Toddlers are intrigued about what sets one thing apart from the other, and they explore such sensations not so they can build up their levels of fear (that which holds many of us from exploring), but to build understanding. And what is further amazing is that toddlers do this through a checklist that organically arranges itself in their minds.

Worthwhile Characteristics.

We all generate mental checklists to move through our environments, it's kind of hot-wired into our thinking patterns. At the beginning of our life journeys we do this more organically, but as we shift into adulthood we begin to construct and edit such lists, inevitably moving away from what we did as toddlers. Some of this shift is warranted, but still, there are bullet points we can take away from these young masters that would serve us quite well in adulthood and in leadership. Here are three we selected below.

1. Toddlers don’t ignore their list. Interestingly, toddlers truly look at their checklist as a list that needs to be checked off. Just as important as checking the items on the list is how they move through them, with full sensation and with no reservation, constantly building their knowledge base of differences.

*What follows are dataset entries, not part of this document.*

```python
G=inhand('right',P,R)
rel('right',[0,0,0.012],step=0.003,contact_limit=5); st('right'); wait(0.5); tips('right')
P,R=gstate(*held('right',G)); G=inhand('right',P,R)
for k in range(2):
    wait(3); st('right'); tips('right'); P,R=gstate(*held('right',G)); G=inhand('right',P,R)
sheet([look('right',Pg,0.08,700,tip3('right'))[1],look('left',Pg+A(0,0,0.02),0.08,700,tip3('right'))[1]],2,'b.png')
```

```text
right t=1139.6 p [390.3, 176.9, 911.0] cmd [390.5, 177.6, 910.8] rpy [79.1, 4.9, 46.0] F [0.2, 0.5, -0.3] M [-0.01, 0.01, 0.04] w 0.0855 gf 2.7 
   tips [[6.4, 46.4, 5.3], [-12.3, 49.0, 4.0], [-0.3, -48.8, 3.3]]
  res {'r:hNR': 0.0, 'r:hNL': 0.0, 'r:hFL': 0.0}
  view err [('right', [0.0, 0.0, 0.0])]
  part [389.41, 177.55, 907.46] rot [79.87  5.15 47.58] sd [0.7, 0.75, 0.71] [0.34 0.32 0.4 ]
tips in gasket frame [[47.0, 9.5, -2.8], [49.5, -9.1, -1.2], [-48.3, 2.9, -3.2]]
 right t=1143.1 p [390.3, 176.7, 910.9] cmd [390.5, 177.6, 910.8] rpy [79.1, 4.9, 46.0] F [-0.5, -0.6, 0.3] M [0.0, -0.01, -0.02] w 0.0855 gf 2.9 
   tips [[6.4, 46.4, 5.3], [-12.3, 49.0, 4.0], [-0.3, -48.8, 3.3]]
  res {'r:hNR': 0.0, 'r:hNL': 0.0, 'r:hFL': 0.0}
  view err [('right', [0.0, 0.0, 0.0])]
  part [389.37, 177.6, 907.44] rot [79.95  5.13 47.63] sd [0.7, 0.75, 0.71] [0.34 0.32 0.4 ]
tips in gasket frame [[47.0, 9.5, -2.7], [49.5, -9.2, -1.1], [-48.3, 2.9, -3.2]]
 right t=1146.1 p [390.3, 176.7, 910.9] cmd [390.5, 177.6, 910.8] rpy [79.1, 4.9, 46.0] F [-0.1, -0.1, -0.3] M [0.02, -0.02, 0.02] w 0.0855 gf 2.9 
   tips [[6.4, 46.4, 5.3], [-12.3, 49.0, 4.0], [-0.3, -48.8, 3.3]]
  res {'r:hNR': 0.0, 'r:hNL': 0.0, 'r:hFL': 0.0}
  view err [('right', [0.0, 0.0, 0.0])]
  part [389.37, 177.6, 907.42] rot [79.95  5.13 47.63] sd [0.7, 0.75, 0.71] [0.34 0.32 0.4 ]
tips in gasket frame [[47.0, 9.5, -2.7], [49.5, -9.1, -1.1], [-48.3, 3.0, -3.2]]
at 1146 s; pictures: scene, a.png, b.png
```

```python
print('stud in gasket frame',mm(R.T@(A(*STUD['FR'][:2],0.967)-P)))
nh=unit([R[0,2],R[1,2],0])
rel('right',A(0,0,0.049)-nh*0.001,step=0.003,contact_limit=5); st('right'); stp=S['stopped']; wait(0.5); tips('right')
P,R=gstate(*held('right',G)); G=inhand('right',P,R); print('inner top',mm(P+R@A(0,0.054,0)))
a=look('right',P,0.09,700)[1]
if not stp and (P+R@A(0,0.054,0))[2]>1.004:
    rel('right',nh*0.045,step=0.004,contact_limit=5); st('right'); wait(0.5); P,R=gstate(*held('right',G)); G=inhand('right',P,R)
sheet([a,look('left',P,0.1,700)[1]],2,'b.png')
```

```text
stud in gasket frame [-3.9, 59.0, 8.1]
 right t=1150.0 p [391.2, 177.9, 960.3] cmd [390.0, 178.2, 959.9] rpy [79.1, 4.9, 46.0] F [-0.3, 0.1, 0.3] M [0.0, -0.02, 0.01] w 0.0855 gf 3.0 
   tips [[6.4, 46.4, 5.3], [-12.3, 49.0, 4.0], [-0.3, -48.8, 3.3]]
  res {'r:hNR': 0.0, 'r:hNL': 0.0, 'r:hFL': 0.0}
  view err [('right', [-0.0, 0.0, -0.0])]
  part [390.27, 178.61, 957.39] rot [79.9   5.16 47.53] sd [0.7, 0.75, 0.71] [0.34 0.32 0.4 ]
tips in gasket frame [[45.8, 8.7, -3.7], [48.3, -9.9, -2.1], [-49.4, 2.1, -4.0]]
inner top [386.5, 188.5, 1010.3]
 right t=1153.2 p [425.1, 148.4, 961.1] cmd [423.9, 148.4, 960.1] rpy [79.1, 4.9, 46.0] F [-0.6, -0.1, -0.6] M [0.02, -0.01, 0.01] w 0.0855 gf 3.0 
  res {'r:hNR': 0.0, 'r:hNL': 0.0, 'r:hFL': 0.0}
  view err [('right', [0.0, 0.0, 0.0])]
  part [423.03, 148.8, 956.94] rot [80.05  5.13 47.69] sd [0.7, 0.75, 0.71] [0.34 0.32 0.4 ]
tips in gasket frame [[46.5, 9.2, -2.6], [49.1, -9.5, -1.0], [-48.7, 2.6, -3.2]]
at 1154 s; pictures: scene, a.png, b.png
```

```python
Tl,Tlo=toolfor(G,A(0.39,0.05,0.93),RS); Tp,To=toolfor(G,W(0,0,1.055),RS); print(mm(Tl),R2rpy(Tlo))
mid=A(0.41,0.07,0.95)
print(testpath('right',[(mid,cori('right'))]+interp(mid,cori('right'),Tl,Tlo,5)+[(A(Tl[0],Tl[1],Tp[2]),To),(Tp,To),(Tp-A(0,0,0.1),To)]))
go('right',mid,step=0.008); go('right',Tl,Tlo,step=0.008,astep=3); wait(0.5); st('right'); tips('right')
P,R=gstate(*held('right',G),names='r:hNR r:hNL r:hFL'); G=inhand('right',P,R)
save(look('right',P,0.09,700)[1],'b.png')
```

2. Emotion guides their prioritization. Essentially, the first items explored are usually the brightest, biggest, and most out-of-place things - the most attractive. They are those elements that create the strongest chemical reactions in the body. As we get older, we become more aware of the things that surround us, yet our natural chemical responses to differences don’t go away. Regardless of our age we are all still attracted to the biggest, brightest, and most out-of-place things in our environments. What we do as adults though is minimize such stimuli so as to maintain a sense of control over our spaces. This interrupts the learning possibility and the learning potential, something that toddlers don’t allow to stand in their way.

3. An instinct of kinship. Toddlers, when together and exploring each other for the first time, show their interest for differences openly. They express and explore such stages by using all their senses, touching, smelling, speaking, etc. They are vulnerable at such times, which is a needed stage when learning and absorbing lessons on differences. Such organic states, that included openness and willingness, allows toddlers to move past interferences that stand in our adult way, to move right onto the other sphere, the world of kinship.

To Play is to Grow

These are just some of the lessons that toddlers give us. The organic checklist, and its attention to the environment, is something that unfortunately diminishes over time. This is truly an inopportune event. As we get older we generate these checklists more out of fear and self-perseverance, when we should be building them out of curiosity and exploration, attending to the Play side of our intrigue. The playground can - and should - still be present in the adult learner, and especially for the adult leader.